Disabled people are among the poorest in the country and they might be asked to pay for their only route to the beach. Is that fair? Do people like me have to view the sea through bars forever?


  1. No, Christine, you don’t.
    You’ve already described how your mobility scooter managed to make it down (and up) the hill.
    And if it can’t, then take the free, low floor; accessible Loop bus to Ramsgate Harbour, where you can roll along Harbour Parade, stopping at the (accessible) Wetherspoons if you like, and onto the prom, right by the sea.

    • You can’t get a scooter on the bus. Only wheelchairs. And I don’t have the arm strength to wheel myself far. It’s not thst easy!

      • With respect, you can get a scooter on a bus. My daughter does. Granted, not one of those huge ones like a small smart car, but the smaller size will.

          • So what you’re basically saying is that £100,000s should be spent on resurrecting the Ramsgate lift because you don’t know how to reverse or turn round your mobility scooter on the bus?
            I’ve seen my daughter do it. I’ve seen people on the Loop bus do it.
            Stagecoach provides low-floor, accessible buses, equipped with ramps. Its policies permit mobility scooters. The drivers are most helpful and obliging.
            But, for you, that’s not adequate?
            May I suggest that in your kitchen you set up a little “obstacle course”, and practice navigating your scooter in confined spaces.
            The alternative is that huge amounts of money is spent on the lift; money that could be better spent (because it would help more people) on dropped kerbs.

    • Very well said Phyllis. The Ramsgate lift takes you to EXACTLY where someone can get out of a vehicle.

  2. Yes unfortunately we do have to view the sea through the bars, as there is a huge compassion deficit in everything from government to society , we are viewed as expendable, our paying of taxes for so many years means nothing as facilities are cut to the bone, and equal opportunities becomes not seen as affordible!

  3. ‘Do people like me have to view the sea through bars forever?’ – No, use the slope and view the sea from the beach like everyone else.

  4. Fantastic strawman argument there Christine.

    To take us back to reality, if you want lifts, accept the fact that there needs to be a small charge for everyone using them, especially as both Ramsgate and Boradstairs beaches are accessible pretty much directly from a vehicle, especially Ramsgate.

  5. The fact that able-bodied people think their opinion matters above all else is where the issue lies. Disabled people could benefit hugely from the lift being repaired as could many other people who use wheels ie prams. It makes total sense to repair and maintain a lift that is already there; what’s the point of having a lift that doesn’t work other than to look back at it and it’s pointlessness existence?

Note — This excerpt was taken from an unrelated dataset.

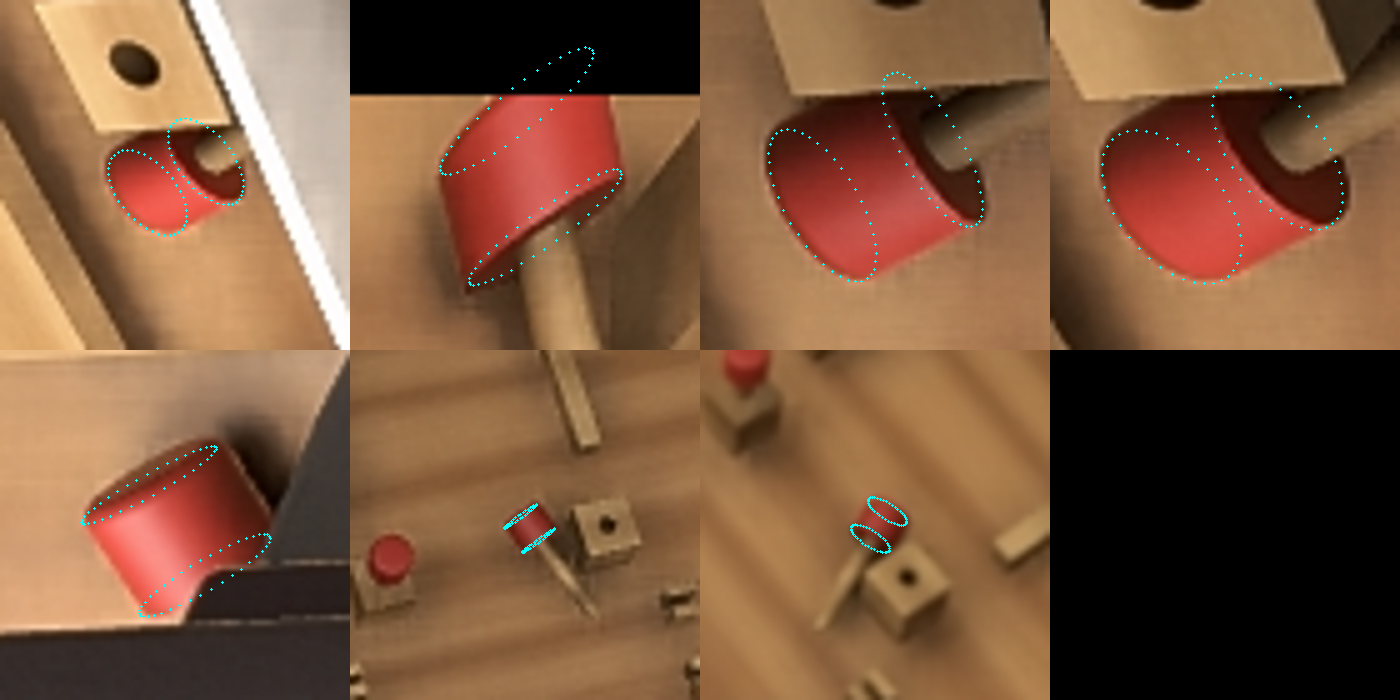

  6. If you can manage the slope in Broadstairs how then can you get onto the beach if you are in a wheelchair? At the moment the boardwalk ends at the foot of some stairs. The boardwalk needs to be extended in all sorts of directions to make the beach more accessible for wheelchairs and pushchairs. I am shocked by the replies which suggest that it’s ok for disabled people to have less access than others. If someone wants to go to their local beach they should be enabled to do so.

  7. Keep at it Christine. So frustrating that the infrastructure for quickly transporting disabled people to the beach IS there but isn’t functioning. I’m imagining a family or group of people with, say, one wheelchair user amongst them – a working lift would mean that instead of access to the beach being a logistical challenge it’d be fun. Enjoyable for the lone disabled visitor too.
    My Mum had MS, I’d say that anything that makes life better for disabled people also helps their friends, family and carers.